Тогда в колледже, после провального прослушивания, Джереми отвернулся от комедийного жанра. Он нашел себя в Достоевском и Чехове. Русские писатели — Джереми это чувствовал — понимали, что такое меланхолия. Они могли быть противоречивы, но они верили в Дьявола. Необязательно ходить в черном и пить кофе, чтобы проникнуть в их темноту. В том, что он называл русским духом, Джереми признал и темноту, которая прорвалась в нем той ночью много лет назад, единственной ночью, проведенной с Фридой.

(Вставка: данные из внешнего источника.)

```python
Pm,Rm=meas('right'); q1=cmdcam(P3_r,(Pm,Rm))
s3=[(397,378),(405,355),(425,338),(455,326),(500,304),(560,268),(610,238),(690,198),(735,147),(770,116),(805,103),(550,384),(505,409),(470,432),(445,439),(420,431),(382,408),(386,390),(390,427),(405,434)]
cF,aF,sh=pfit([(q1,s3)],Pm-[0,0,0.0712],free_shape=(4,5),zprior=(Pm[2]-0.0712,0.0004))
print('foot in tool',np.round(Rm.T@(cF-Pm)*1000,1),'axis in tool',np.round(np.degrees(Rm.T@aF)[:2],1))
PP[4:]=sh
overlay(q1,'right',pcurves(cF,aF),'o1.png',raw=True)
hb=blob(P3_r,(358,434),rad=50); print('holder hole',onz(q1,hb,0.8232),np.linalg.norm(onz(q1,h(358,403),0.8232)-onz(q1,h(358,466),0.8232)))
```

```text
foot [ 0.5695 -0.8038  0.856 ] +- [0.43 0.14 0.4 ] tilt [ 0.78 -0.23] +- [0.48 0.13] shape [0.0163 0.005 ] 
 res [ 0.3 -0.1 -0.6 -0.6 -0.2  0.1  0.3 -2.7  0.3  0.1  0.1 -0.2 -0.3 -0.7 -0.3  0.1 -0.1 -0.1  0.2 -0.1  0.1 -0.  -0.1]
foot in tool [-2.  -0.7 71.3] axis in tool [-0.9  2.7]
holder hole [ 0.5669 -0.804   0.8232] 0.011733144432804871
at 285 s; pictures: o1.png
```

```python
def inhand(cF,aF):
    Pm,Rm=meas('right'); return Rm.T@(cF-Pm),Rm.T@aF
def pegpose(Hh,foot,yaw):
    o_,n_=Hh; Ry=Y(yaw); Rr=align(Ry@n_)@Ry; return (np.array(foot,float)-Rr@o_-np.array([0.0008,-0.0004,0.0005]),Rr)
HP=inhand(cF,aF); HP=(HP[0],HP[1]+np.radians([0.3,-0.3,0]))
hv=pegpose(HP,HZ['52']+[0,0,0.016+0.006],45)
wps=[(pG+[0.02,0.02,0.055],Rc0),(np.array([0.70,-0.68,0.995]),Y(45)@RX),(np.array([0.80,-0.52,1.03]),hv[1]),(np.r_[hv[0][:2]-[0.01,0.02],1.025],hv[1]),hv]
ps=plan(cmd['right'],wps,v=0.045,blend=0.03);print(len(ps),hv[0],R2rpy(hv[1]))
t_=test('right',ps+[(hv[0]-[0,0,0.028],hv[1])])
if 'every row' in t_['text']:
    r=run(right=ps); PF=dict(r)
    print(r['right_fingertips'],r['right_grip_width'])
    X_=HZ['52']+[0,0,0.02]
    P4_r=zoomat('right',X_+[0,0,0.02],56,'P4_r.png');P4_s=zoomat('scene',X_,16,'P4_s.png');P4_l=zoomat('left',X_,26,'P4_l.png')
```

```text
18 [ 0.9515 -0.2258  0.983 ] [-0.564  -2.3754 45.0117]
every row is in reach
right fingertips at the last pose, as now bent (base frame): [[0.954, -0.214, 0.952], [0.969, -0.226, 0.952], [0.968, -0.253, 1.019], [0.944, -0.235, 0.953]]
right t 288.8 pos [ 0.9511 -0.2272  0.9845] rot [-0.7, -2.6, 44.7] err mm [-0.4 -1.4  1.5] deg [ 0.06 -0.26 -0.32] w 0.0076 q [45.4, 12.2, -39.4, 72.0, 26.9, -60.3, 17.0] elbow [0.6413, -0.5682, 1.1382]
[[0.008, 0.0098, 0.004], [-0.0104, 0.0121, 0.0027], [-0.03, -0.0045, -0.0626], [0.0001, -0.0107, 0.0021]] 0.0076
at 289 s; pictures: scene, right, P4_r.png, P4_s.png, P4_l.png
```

У Джереми и Фриды не было никаких отношений. Они однажды встретились как неудачники, и трахнулись как неудачники, и с тех пор избегали друг друга. Джереми запомнил Фриду как бессильную, трагическую фигуру, как обреченного Карамазова или Фауста. Он иногда вспоминал о ней, направляясь от Бродвея к «Черривуду», последнему прибежищу деда.
Джереми потягивал «Катти Сарк» у стойки в «Черривуде», свирепо глядя на комедиантов, старающихся занять место Робби Якса на сцене. Комики были мужчинами за тридцать, с редеющими волосами, в скромных костюмах. Они закатывали глаза и отпускали сальности.
— Комики не мужчины, — произнес Джереми Якс. Он разговаривал со своим соседом по колледжу, Патриком Риггом. Патрик работал на Уоллстрит. Он жил в Примптоне, был известен своей привлекательностью и носил пистолет. — Русские — вот мужчины, — продолжал Джереми.
Патрик пожал плечами.
— Ты только посмотри на них, — Джереми кивнул на сцену, где комик аукал в микрофон.
— Он вносит свою лепту в искусство, — объяснил Патрик.
Джереми отхлебнул Скотч со льдом. Зубы свело от холода.
— Он насмехается над романтикой, — добавил Патрик.
«Русским не нужно вносить такую лепту», — подумал Джереми.
_____В среду, когда ничего не предвещало беды, Джереми Якс стал Четвертой Злой Мышью. Все произошло очень быстро, и если бы Джереми успел посоветоваться с темнотой внутри себя, то, возможно, отказался бы от роли. Он еще не пришел в себя после ланча, как в офис ворвался Майкл Хью.
— Вызовите «скорую», — задыхался Майкл, — Четвертая Злая Мышь упала. Без сознания.
— Что случилось? — спросил Джереми.
Майкл покачал головой.
— Он ругал Первую Добрую Мышь и вдруг упал. Гипервентиляция легких или что-то еще…
В пьесе «О мышах и мышах» было восемь персонажей, четыре Добрые Мыши и четыре Злые. На всех актерах были одинаковые костюмы, и мыши различались только цветом брюк и манерой поведения. Вторая Добрая Мышь, например, была неравнодушна к мягкой обуви. Третья Злая Мышь каталась на спинах других мышей.
Все оказалось гораздо серьезней. У Четвертой Злой Мыши, заядлого курильщика, отказало легкое.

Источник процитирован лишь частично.